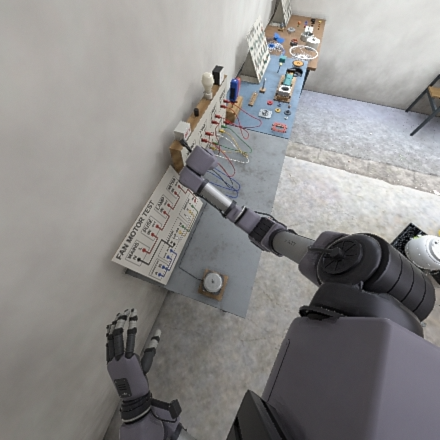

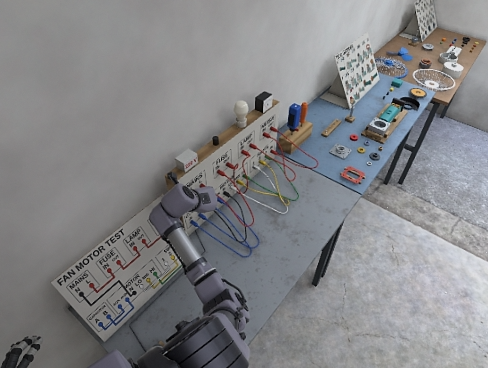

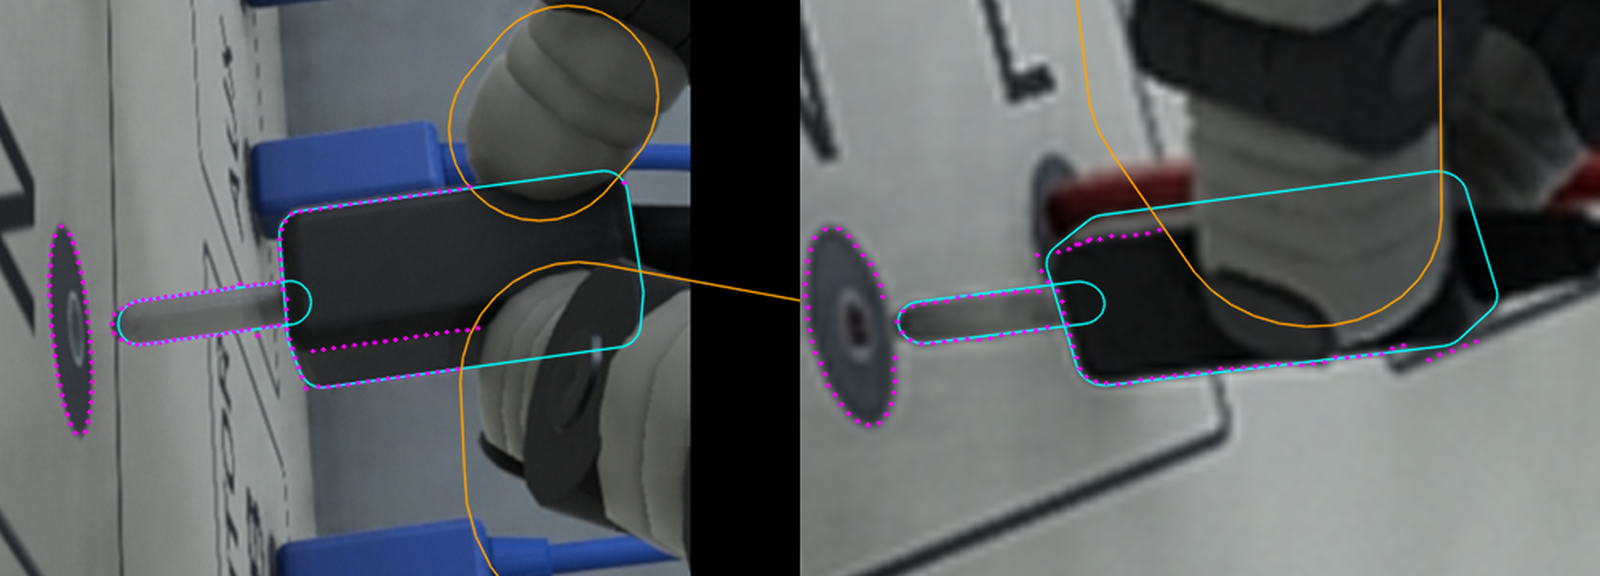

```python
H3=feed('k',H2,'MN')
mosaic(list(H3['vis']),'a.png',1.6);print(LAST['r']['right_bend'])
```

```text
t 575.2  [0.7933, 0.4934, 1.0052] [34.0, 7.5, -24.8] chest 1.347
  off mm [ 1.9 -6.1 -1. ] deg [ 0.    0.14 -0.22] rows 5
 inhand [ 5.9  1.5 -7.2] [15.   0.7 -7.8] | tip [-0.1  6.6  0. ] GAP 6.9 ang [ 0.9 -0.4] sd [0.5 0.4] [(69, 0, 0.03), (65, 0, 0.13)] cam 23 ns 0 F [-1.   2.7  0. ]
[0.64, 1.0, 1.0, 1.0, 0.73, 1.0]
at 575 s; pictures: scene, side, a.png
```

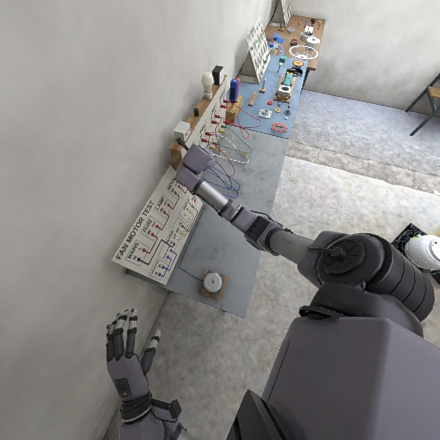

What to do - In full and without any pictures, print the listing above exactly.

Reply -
```python
H3=feed('k',H2,'MN')
mosaic(list(H3['vis']),'a.png',1.6);print(LAST['r']['right_bend'])
```

```text
t 575.2  [0.7933, 0.4934, 1.0052] [34.0, 7.5, -24.8] chest 1.347
  off mm [ 1.9 -6.1 -1. ] deg [ 0.    0.14 -0.22] rows 5
 inhand [ 5.9  1.5 -7.2] [15.   0.7 -7.8] | tip [-0.1  6.6  0. ] GAP 6.9 ang [ 0.9 -0.4] sd [0.5 0.4] [(69, 0, 0.03), (65, 0, 0.13)] cam 23 ns 0 F [-1.   2.7  0. ]
[0.64, 1.0, 1.0, 1.0, 0.73, 1.0]
at 575 s; pictures: scene, side, a.png
```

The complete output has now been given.